Scar tissue is one of the body’s responses to injury. In certain cases, it can also be an impediment to healing.
“The question is: Is the response an over-response?” Dr. Ellen Heber-Katz was asking. “Does the animal really have to scar to the extent it does to cover over a wound?”
For Heber-Katz, an immunologist at the Wistar Institute, the question was both rhetorical and highly practical. She and a team of researchers at Wistar recently demonstrated that when they cut the spinal cord of a mouse but limited the formation of scar tissue at the site, the cord was able to heal. Neurons on both sides of the injury were able to grow and reestablish connections with each other, and within three weeks, the mouse was up and walking around.
“We believe that the scar is presenting a physical barrier” to regeneration, said Heber-Katz, who is also an adjunct professor in pathology and laboratory medicine in the School of Medicine. “It could also be a chemical barrier. But it clearly is a physical barrier.”
Scar tissue is tough stuff, she says. “It’s like a bullet-proof vest.” If it’s not present at the injury, “you get this incredible axonal growth, and animals do recover and walk again. The animals are 75-80 percent normal within three weeks.”
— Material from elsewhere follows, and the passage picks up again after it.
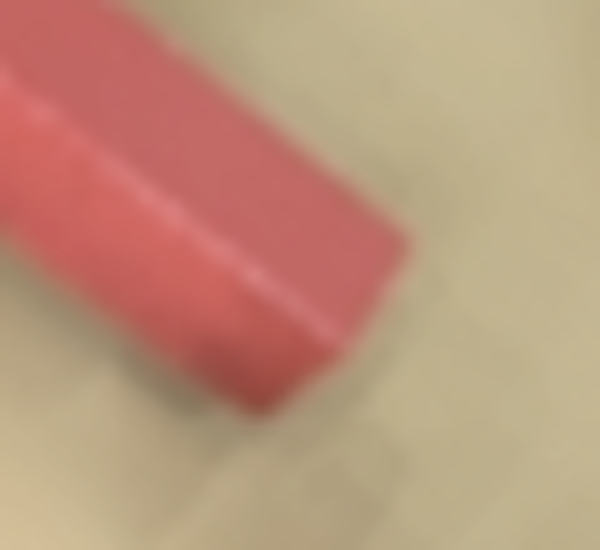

Heber-Katz’s team made two types of injuries in mice. The first involved a complete transectional cutting through the spinal cord, including the dura—the outer layer of protective membranes that encloses the cord. That injury turned out to be permanent.
The other injury involved cutting the cord but not the dura. While the latter bit of “surgical manipulation” was “difficult,” she allows, enough of the dura was left to keep the two ends of the cord close together and stable. It also had the effect of blocking inflammatory cells from the injury site. As a result, she says, “there was no—or very little—scarring.”
As an immunologist, Heber-Katz came to study spinal-cord injuries “out of left field,” in her words. While studying a special strain of mouse that “spontaneously gets auto-immune disease, a form of lupus,” she noticed something unusual. Three weeks after punching holes in the ears of those mice, the holes—including skin, hair, and cartilage—had completely healed. [“Going Where Science Leads,” March/April 2001.] That led her to study the regenerative abilities of the heart and other organ systems, and ultimately to the spinal cord.
Heber-Katz’s team at Wistar included Dr. Alexander Seitz, a postdoctoral fellow, and Elsa Aglow; their findings were first published in the February 1 issue of the Journal of Neuroscience Research. They raise the possibility that recovery from severe spinal-cord injury may be possible not only if the scarring process is prevented, but also if scar tissue can be eliminated after it has formed.
Since the article was published, she says, several pharmaceutical companies have offered to let her test different therapeutic molecules to prevent scarring. “If we can find the molecule that can block scarring and allow or accelerate regeneration,” says Heber-Katz, “then I consider it a great success.”